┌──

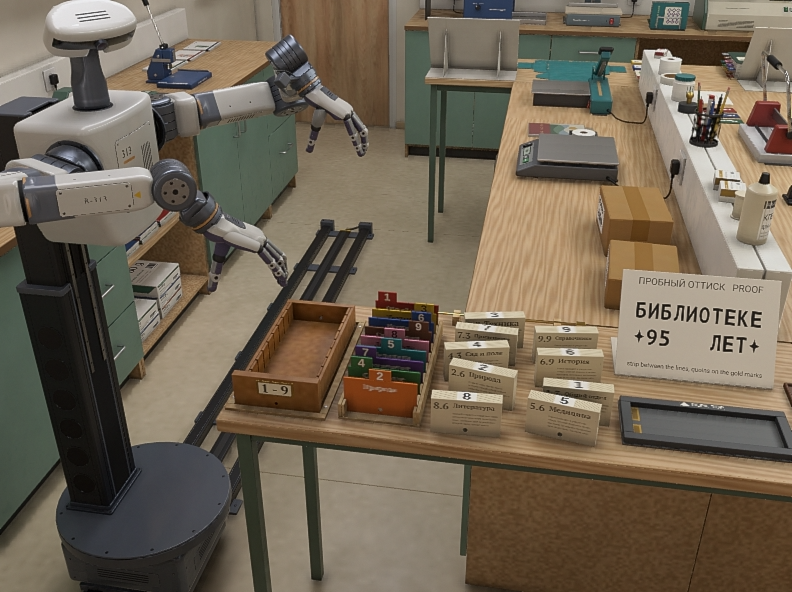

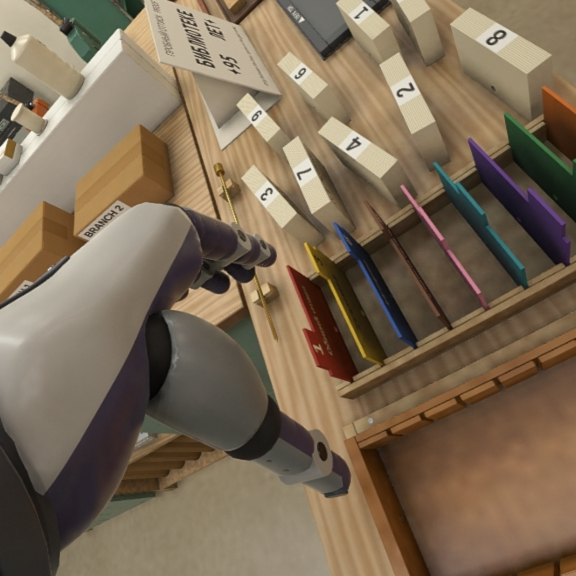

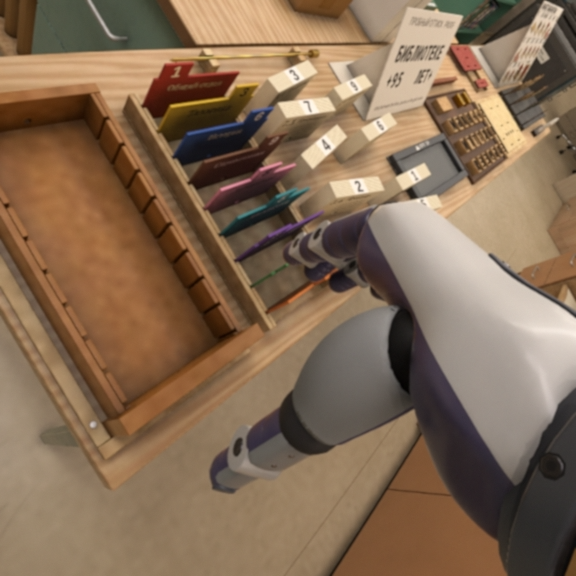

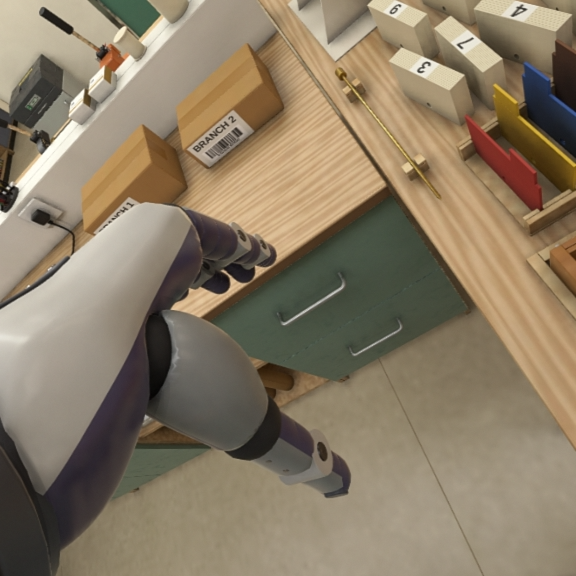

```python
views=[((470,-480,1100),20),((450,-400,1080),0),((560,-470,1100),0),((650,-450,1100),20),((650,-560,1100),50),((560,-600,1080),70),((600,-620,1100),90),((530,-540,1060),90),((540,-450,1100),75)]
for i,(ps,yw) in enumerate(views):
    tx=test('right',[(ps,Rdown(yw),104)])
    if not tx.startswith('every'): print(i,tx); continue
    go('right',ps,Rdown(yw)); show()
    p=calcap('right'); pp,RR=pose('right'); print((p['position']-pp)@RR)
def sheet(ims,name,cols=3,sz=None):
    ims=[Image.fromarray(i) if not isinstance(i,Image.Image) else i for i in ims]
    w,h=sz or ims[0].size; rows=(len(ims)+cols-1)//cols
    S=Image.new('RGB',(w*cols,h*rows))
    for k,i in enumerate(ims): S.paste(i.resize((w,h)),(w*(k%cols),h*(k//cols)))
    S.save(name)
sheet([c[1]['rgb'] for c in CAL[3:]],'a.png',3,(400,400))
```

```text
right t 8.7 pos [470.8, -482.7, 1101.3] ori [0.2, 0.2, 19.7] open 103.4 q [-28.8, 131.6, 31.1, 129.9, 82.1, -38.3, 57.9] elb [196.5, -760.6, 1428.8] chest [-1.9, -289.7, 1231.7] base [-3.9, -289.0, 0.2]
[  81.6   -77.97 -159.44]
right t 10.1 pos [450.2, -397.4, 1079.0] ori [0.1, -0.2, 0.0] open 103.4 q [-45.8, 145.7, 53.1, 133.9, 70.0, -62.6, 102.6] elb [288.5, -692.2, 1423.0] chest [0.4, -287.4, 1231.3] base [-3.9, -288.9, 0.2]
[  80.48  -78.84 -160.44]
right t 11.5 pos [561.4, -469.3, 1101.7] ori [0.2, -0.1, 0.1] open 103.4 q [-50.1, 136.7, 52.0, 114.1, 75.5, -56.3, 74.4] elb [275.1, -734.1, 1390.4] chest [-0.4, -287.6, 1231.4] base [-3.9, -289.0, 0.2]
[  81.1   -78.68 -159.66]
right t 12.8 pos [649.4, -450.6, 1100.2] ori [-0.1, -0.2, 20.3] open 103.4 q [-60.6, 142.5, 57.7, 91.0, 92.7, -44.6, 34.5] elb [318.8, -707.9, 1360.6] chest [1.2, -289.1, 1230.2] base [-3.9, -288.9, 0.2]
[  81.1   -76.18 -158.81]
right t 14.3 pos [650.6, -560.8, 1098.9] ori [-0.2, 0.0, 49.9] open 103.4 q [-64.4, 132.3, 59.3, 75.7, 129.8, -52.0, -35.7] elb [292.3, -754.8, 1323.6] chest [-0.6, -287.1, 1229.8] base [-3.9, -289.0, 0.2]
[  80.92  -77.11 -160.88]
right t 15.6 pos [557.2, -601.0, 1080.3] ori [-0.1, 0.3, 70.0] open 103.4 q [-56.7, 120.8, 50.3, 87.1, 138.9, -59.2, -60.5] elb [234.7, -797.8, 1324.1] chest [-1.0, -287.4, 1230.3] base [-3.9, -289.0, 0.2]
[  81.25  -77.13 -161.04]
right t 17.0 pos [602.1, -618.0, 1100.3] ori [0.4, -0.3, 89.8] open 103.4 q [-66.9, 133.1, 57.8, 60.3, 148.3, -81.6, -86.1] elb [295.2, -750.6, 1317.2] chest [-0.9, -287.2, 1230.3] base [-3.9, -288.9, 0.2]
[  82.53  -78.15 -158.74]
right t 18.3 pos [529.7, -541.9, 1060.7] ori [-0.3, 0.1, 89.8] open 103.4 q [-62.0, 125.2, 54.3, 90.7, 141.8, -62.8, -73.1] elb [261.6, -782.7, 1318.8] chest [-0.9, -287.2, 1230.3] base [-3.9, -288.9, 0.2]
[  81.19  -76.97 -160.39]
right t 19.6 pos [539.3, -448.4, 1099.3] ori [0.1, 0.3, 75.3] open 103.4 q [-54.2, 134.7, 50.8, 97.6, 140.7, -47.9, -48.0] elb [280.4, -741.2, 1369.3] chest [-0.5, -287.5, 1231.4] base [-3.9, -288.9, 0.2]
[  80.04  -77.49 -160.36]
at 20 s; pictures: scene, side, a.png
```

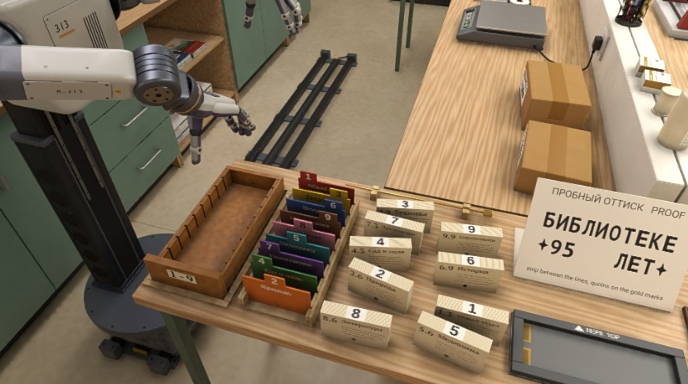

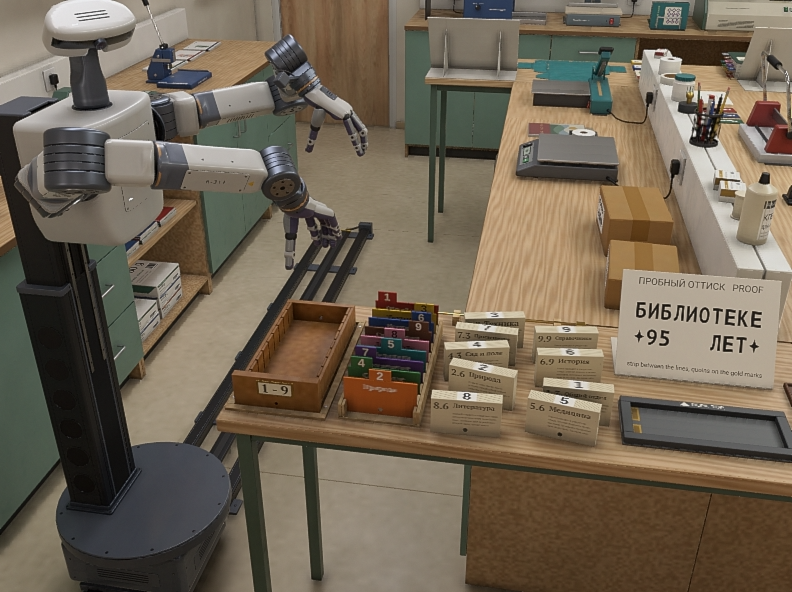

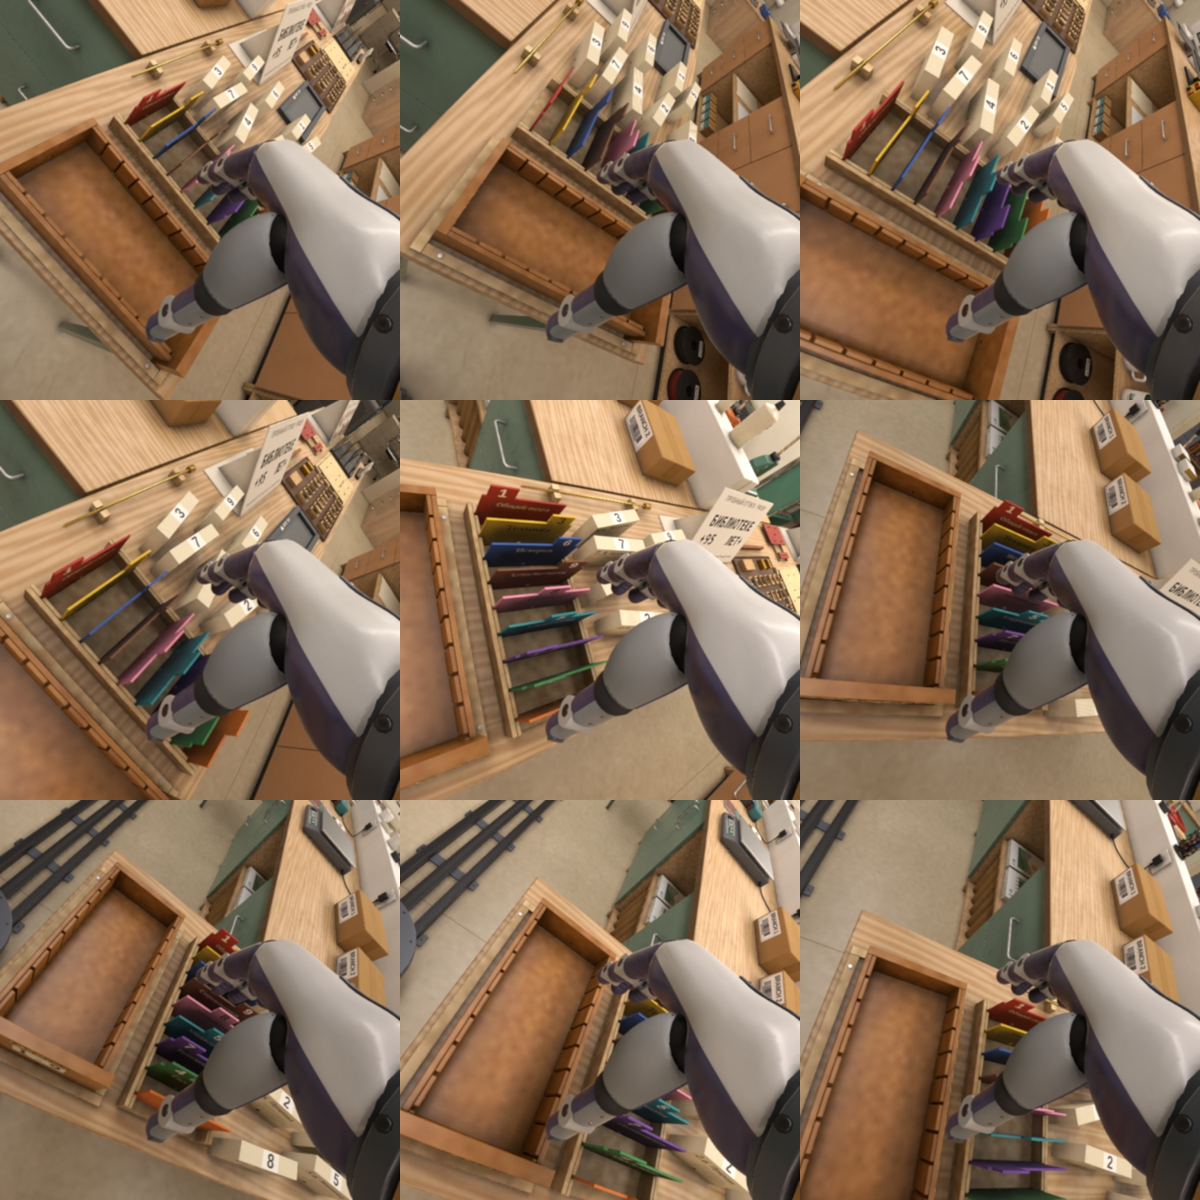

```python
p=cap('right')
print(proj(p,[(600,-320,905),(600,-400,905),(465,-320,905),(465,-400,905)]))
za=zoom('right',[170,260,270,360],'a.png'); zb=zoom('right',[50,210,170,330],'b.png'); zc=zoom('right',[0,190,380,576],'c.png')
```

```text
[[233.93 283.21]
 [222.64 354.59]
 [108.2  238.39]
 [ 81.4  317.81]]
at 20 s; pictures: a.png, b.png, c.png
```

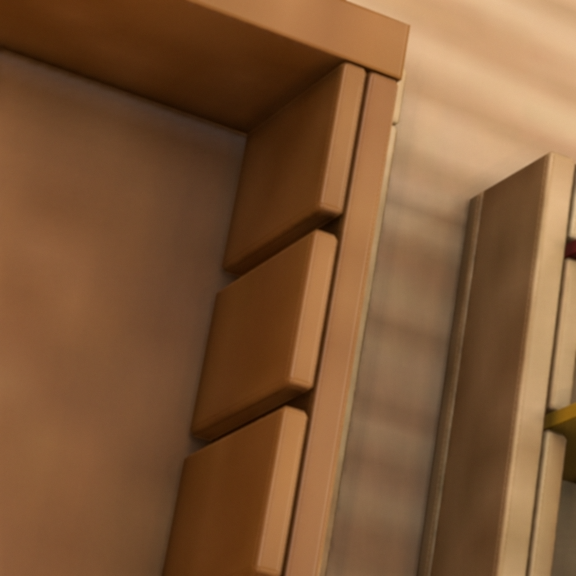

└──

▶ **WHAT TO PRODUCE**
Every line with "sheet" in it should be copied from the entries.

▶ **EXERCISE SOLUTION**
def sheet(ims,name,cols=3,sz=None):
sheet([c[1]['rgb'] for c in CAL[3:]],'a.png',3,(400,400))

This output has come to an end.